I'm of the mind that those of us who are Web professionals should be tested as part of qualifying for our jobs. Just as writers and others are.

The days are over (in truth, they never really started) when it worked to equip the inexperienced with WYSIWYG editors and turn them loose on the Web.

Web professionals need to perpetually cultivate a broad and in-depth skill set. If you are not motivated to do this, you quickly become a technological coprolite.

And while the specifics depend to some extent on the size and composition of the Web team, the more you can offer, the better.

So in addition to the usual interview questions, here is how I would test:

1. Build a relatively simple database and accompanying Web interface. (Skills: database/dynamic programming skills and good programming hygiene.)

This is critical. I need to know these things: Do you understand different types of databases? Do you know how to build one? Do you write well constructed, nonmessy code? Comment in a way that is helpful? Use a framework? Document? Treat everything you develop as potentially reusable? What is your grasp of database and programming security?

2. Turn a non-Standards Compliant Web page into a compliant one and explain what you did and why. (Skills: Understanding Web Standards and putting them into practice.)

Along with being able to create Standards-compliant Web pages that are well constructed and semantic, do you understand the importance of all this? How do users benefit? How does the site benefit?

3. Evaluate a Web page that has problems with usability. Recommend improvements. (Skills: Recognizing and addressing usability issues.)


Because a site can validate but still have myriad usability issues.

4. Write the content for this Web page. Edit the content of this other Web page. (Skills: Writing, especially for the Web.)

Anybody who writes and publishes code should also be able to manage the written word. It's inevitable that Webmasters' and programmers' writing makes its way onto Web pages, into Web applications, into documentation, into reports, into important e-mails. We've all seen bad examples of this sort of thing.

5. Case study: An internal client comes to you and asks you to build "a new Web site" highlighting her department.
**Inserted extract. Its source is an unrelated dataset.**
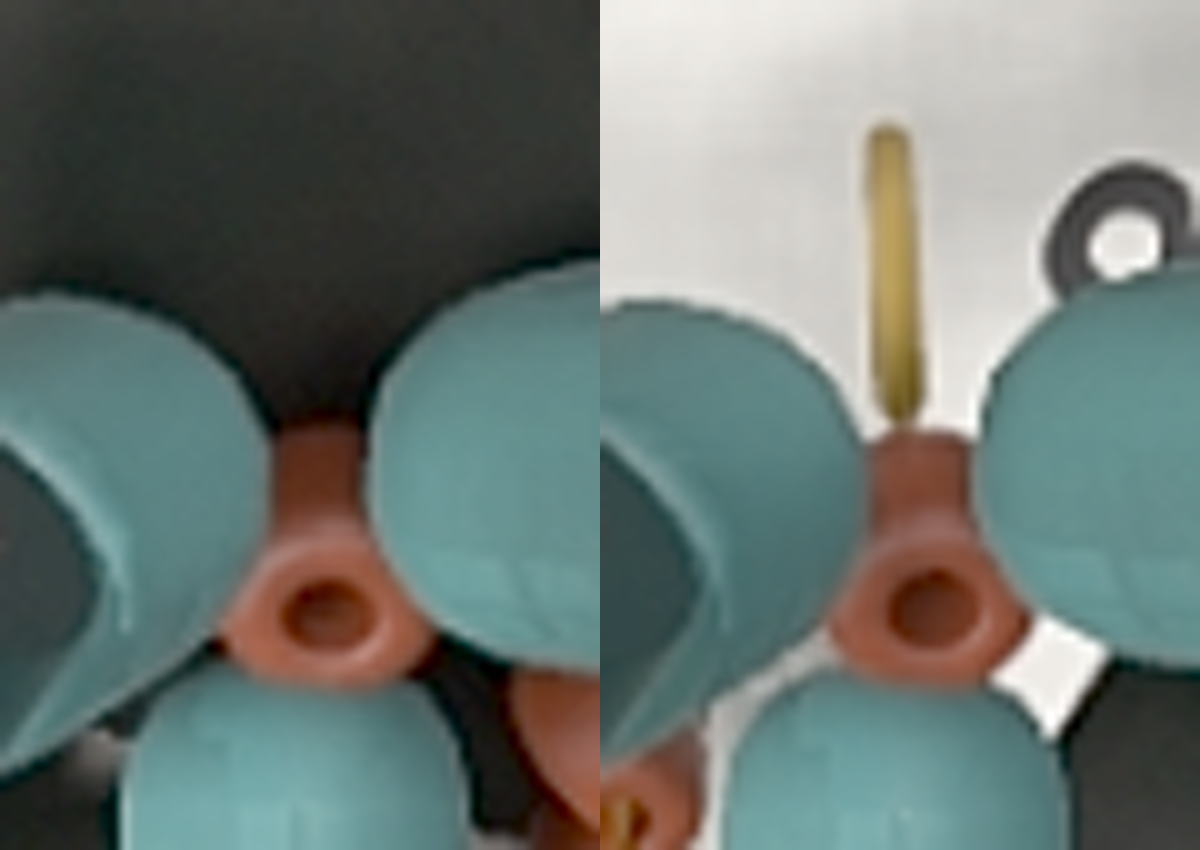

She wants it to have its own "look and feel" plus a lot of "pizazz." So that it stands out from the rest of the departments' Web pages. She needs this new site within the next week and a half. Write up a plan for how you will address this request. (Skills: Web management and governance.)


This scenario trips up the inexperienced and unskilled. It's about deciding when a "new Web site" is a good idea and when it's not. It's about maintaining the integrity of the existing Web presence. It's about managing expectations. It's about thinking rather than reacting. It's about saying "no" when it's appropriate.

..........................................

Expectations are changing. Users and organizations are getting tired of laboring along with unwieldy Web interfaces cobbled together by the unskilled, wielding out-of-date and misused technologies. This is quickly causing those who work with the Web to sort themselves out into two groups:
  • Those who don't stop self-educating.

  • Those who can't. Or won't.
Webmasters, Web developers, Web coordinators, Web administrators - whatever you want to call us - are supposed to be professionals. The role needs to be treated as a professional one by all concerned: Leaders of organizations. Peers. Clientele. Other IT workers. Especially ourselves.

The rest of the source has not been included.